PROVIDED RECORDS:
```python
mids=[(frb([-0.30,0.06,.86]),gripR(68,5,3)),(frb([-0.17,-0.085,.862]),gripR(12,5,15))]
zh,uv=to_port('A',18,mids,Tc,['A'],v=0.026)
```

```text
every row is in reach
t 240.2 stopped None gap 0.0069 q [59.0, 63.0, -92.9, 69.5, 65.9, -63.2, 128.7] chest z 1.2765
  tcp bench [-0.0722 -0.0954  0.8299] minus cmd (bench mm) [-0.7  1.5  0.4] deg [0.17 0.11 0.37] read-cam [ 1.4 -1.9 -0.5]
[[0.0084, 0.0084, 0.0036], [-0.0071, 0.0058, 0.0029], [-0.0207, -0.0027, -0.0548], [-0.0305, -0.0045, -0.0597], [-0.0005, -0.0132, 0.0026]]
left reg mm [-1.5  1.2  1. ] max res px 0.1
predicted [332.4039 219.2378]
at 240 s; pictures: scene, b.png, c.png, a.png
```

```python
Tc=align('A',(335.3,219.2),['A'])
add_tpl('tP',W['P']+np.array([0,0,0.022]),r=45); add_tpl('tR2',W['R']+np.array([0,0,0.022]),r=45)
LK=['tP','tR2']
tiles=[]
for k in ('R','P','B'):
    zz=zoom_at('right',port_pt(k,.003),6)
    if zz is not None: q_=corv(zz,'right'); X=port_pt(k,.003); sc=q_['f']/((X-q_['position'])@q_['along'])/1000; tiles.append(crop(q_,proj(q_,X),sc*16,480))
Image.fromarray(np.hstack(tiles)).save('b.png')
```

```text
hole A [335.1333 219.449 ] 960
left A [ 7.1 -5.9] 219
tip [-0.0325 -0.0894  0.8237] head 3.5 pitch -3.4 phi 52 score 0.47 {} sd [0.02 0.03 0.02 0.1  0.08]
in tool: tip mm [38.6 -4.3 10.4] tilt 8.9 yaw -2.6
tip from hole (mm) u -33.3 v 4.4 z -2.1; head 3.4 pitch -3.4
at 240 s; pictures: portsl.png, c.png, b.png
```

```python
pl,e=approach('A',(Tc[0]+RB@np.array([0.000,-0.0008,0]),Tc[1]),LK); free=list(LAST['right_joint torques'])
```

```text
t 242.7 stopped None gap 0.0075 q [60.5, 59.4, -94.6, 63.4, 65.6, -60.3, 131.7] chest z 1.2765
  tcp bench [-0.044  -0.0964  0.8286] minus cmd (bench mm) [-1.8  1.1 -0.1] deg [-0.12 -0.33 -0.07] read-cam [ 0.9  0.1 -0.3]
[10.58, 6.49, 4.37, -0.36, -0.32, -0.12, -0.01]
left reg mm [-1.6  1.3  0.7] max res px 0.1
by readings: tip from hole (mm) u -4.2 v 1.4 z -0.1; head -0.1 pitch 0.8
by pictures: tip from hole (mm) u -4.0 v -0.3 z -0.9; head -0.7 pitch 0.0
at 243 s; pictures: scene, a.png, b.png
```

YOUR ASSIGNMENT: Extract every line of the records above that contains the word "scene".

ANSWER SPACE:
at 240 s; pictures: scene, b.png, c.png, a.png
at 243 s; pictures: scene, a.png, b.png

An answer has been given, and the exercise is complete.